Bir gecelik kaostan sonra, Luojinwu'daki yangın nihayet söndürülmüştü.
Öyle görünüyordu ki, patlama yıldırım taşlarıyla yapılmıştı. Yedi Yıldızlı Yaşamı Sürdürme Lambası sahiden de çalınmıştı ve Xu Zhi Nan'ın ölümü büyük bir paniğe yol açmıştı.
Herkesin aklında iki soru vardı; Cangyu Sekti'nin Uçan Tüy Elçileri sınırları sıkı bir şekilde korunan Luojinwu'ya girmeyi nasıl başarmıştı? Neden Yedi Yıldızlı Yaşamı Sürdürme Lambası'nı çalmak uğruna bunca zahmete girmişlerdi ve iki sektin savaşa girecek olmasını bile göze almışlardı? Yine de pek çok insan Xu Zhi Nan'ın ölümünden ötürü hala şok ve keder içindeydi. Kimse kendine gelemiyordu ve artık düşünecek zamanları da yoktu.

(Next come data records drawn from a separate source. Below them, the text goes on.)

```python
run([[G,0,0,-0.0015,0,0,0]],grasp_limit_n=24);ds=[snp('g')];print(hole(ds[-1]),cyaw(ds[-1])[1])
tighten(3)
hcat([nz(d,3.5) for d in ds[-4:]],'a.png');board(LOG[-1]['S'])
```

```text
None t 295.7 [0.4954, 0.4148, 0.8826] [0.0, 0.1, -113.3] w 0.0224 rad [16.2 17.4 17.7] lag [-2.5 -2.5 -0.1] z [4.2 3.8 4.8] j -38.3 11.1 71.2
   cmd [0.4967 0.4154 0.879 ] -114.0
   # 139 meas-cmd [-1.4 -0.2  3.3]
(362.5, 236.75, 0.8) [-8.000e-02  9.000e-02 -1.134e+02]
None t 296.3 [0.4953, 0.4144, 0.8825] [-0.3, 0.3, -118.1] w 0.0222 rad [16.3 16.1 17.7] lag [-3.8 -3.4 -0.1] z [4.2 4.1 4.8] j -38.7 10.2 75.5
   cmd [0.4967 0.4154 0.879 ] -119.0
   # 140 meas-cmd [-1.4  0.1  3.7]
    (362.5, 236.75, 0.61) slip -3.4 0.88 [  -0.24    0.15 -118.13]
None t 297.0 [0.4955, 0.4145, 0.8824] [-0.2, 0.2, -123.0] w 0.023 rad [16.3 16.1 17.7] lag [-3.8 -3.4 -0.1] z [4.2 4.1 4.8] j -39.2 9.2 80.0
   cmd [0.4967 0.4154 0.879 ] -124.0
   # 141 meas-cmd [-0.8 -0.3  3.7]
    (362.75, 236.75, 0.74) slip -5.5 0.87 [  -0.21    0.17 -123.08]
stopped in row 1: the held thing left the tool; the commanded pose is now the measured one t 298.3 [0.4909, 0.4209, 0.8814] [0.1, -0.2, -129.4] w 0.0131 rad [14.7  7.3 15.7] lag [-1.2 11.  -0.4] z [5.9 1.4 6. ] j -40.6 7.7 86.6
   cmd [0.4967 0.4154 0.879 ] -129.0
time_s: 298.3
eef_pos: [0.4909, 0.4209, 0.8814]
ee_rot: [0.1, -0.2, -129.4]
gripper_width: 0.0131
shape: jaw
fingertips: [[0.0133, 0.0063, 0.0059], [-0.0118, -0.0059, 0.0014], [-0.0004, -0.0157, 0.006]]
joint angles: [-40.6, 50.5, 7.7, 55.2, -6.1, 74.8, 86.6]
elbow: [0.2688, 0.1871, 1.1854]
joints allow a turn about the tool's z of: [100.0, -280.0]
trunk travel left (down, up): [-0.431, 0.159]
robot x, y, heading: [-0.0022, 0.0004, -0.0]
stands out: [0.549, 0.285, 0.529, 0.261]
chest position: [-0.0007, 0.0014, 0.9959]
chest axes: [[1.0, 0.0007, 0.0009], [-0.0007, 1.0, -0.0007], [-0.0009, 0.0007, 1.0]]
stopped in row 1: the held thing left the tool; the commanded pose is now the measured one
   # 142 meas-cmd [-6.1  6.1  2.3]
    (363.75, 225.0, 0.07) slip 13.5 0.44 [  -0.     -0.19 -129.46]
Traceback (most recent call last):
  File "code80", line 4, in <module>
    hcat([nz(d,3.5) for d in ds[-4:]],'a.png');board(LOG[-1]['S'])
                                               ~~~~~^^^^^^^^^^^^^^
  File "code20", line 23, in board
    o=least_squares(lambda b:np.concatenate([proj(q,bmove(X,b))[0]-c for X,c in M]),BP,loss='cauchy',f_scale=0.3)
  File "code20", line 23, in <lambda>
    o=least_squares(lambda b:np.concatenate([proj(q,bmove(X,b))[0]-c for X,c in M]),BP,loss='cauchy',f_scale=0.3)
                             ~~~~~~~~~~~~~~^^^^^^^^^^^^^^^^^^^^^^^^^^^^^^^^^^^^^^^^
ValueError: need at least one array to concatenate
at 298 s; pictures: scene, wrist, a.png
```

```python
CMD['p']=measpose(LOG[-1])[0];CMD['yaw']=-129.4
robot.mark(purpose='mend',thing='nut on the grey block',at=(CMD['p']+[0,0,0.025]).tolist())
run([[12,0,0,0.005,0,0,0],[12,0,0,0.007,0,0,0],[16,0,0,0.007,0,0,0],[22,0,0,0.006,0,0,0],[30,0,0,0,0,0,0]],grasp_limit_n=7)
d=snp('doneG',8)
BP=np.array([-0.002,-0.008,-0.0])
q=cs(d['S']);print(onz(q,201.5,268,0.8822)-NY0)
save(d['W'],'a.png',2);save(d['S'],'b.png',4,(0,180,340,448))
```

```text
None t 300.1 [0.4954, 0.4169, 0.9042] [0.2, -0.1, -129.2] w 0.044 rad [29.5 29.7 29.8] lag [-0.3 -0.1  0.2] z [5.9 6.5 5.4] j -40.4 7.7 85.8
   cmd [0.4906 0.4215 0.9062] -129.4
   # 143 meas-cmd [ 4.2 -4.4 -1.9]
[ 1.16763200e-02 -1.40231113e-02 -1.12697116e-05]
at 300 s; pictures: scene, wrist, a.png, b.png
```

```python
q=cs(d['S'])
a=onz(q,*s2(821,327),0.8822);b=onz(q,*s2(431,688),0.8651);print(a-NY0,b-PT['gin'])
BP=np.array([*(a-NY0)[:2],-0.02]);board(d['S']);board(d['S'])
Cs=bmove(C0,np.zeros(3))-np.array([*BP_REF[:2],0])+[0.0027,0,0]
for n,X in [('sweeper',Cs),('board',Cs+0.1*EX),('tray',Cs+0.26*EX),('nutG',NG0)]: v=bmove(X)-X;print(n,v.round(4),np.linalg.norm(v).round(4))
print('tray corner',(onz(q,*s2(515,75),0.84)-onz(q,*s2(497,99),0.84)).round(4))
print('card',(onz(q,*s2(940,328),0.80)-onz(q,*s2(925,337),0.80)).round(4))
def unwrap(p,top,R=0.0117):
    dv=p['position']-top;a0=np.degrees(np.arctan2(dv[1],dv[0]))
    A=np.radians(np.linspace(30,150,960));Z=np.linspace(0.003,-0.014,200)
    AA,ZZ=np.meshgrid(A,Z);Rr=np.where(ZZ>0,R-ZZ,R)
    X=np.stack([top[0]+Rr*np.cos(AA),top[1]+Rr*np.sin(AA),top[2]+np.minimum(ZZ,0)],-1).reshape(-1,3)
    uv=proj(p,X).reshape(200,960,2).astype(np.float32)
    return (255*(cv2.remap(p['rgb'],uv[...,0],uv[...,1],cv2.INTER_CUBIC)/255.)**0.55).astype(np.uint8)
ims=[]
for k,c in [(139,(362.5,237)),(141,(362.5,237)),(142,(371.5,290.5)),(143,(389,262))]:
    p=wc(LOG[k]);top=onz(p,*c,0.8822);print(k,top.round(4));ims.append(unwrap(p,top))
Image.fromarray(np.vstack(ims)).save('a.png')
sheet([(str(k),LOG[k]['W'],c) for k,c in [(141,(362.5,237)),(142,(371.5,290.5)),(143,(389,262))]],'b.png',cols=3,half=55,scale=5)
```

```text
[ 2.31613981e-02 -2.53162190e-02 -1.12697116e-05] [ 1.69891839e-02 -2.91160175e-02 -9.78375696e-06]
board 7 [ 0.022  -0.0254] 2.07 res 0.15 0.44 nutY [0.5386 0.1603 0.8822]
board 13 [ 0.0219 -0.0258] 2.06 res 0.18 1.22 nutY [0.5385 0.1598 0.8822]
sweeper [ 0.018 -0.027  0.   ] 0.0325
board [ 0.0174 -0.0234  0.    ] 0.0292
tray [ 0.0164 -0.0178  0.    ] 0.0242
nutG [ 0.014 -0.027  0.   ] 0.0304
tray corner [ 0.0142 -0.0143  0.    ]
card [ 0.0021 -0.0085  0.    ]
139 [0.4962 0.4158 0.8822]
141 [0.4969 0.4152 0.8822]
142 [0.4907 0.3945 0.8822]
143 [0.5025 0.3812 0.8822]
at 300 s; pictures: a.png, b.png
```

Chunyang Sekti'nin öğrencileri kargaşayla ilgilenirken Zhong Kui, Qingfeng Kılıcı ile Yin ve Yang Kapısı'nı açtı ve Xu Zhi Nan'nın ruhunu yeraltı diyarına bizzat götürdü.
Xie Bi An ve Fan Wu She, sabaha kadar yangını söndürmeye yardım etti.
Xie Bi An'ın beyaz kıyafetleri ve yeşim yüzü sanki çamurda yuvarlanmış gibi tozla kaplanmıştı ve elleri yanmaktan su toplamıştı. Bu da onu bir dilenci gibi gösteriyordu.
Fan Wu She bir iğne kullanarak kabarcıkları nazikçe deldi, ilaç uyguladı ve onları beyaz gazlı bezle sardı.
"Ah, bu kadar çok sarma, parmaklarımı bile kıpırdatamıyorum."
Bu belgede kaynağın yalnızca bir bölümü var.